The day my brother's body returned, was the day I first looked up and out, at my surroundings. My quest had devoured my attention, my conscious, and my family in the meantime. I looked at my father's haggard face, my mother's aged anxiety, and I found my eyes were still capable of shedding tears, though I could have vanished them if I'd wished. I hugged my parents, and offered them a bounty which the greed, the ignorance, the apathy of the people and the world, and my inattention had denied them. In that moment I swore a solemn vow in their presence, to forgo my fruitless search, to dedicate myself to their care.

Then, in the span of seconds, we heard a knock on the door, and I couldn't recall my pledge swiftly enough. For it was the Magician. The Master of Masters, represented by his messenger. Would I travel to accept his challenge? In an attempt to offer restitution, I prepared my parents for my departure, and left that night.

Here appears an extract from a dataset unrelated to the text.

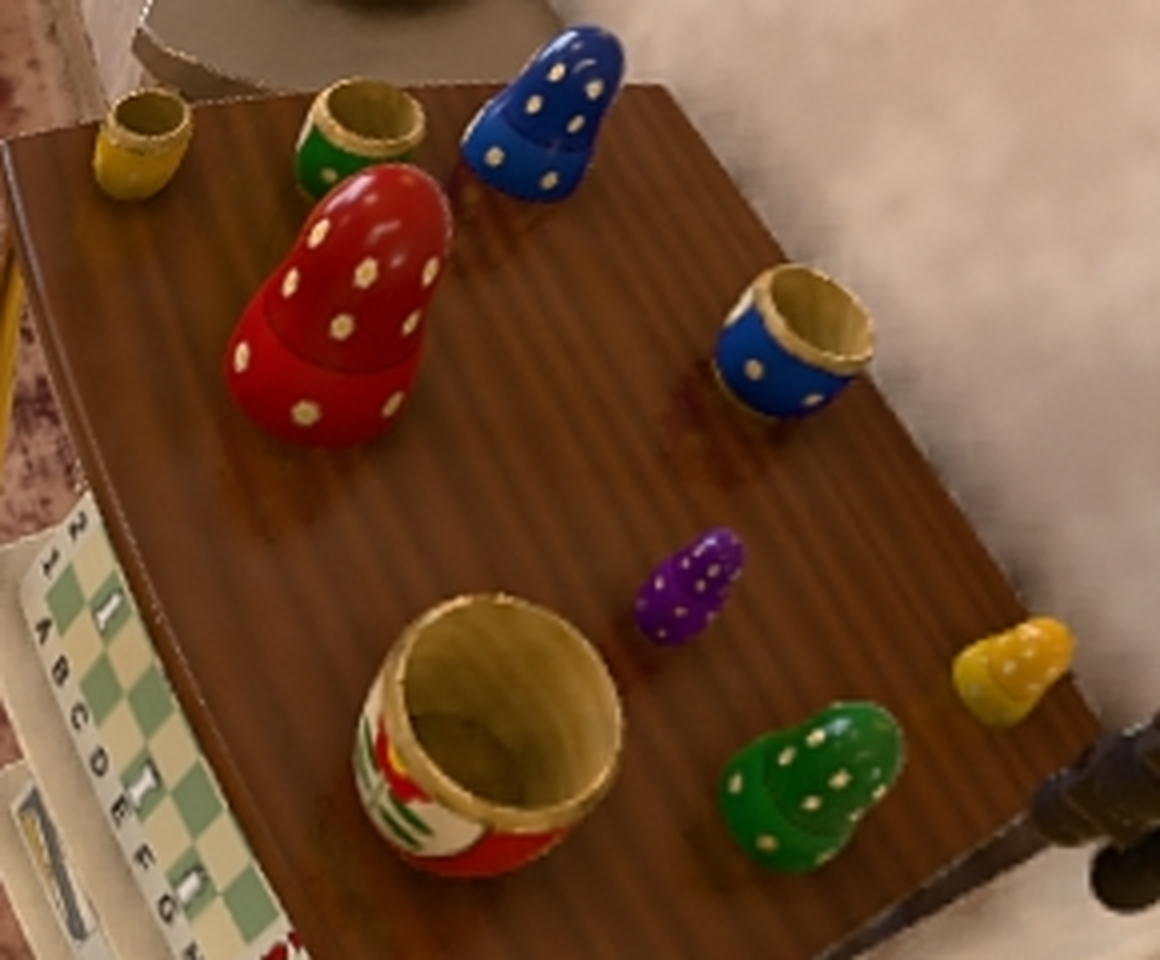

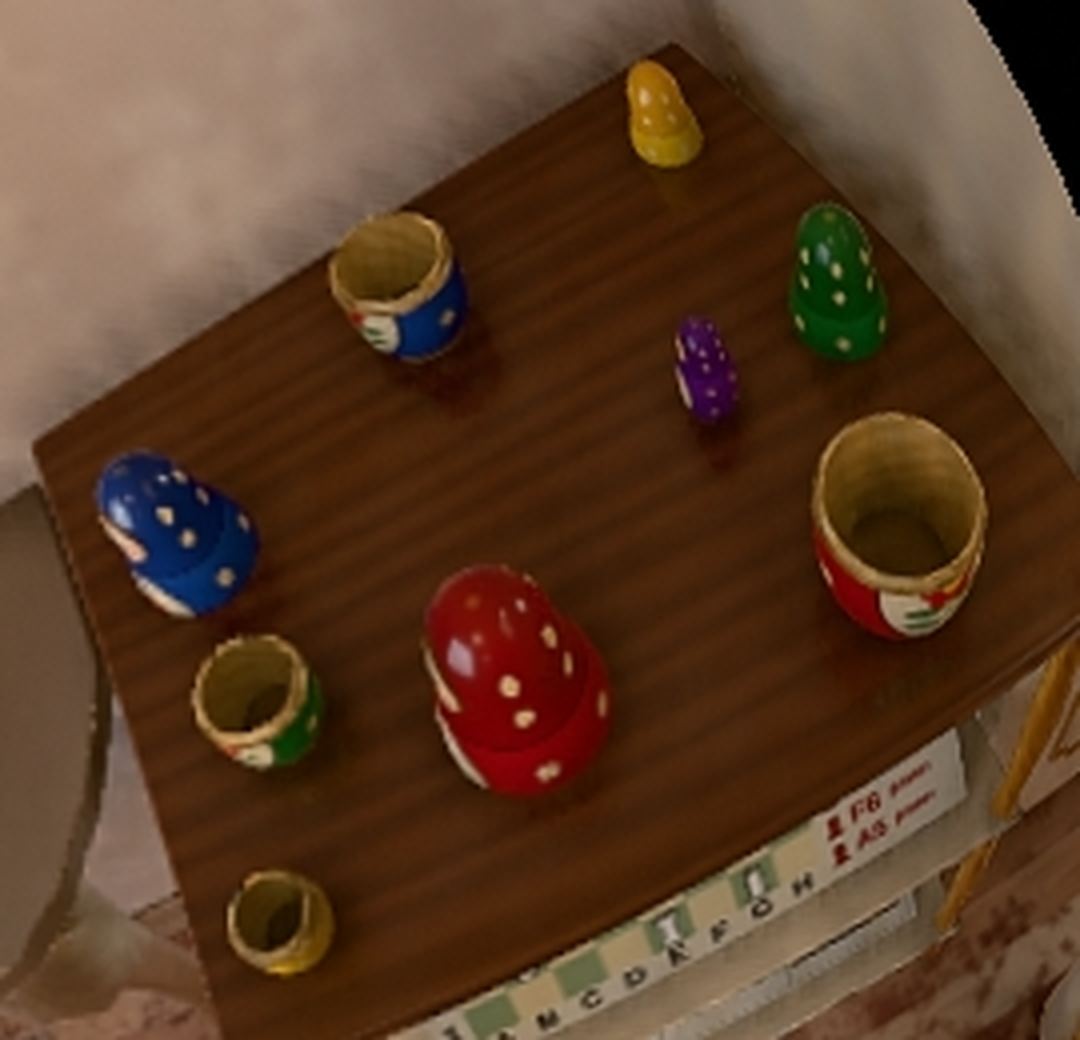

Though its only been a month since my departure I know I shall never see them again, and that is a burden I must bear, along with many others.

And as the audience to my final act, you've witnessed the result. I stand before you tonight the Champion, the Victor, but also the Fool, the Scoundrel, and the Defeated.

Audience, I have vanquished, embarrassed, the Magician, the man who inspired a multitude, with his grand mysteries, which I have revealed to be as simple as pencil sketched compared to my cinematic marvels. Yet, in this triumph I have concluded my quest in failure. I have demonstrated to myself a simple truth, which I should have realized long ago. Though I know not why, I am the only man capable of Magic, the true marvels, not the sleight of hands and mental machinations, the pitiful contrivances these men are capable of. And failure is compounded by humiliation, abomination, and mortification. For I recognize in myself, a deplorable deceit I've practiced against my potential. I have been capable of so much more, and until this moment, I've squandered it behind the shelter of others.

This was my final public act. Tonight I venture out to enact the ministry I've been capable of for over a decade and work for a better world.

But before I go, those of you who remain, who hear my words, must act as if there is no hero, no Magician waiting just out of sight to set all the vices of malignant people right. There is no hope in searching for another, but in recognizing the only strength resides in I.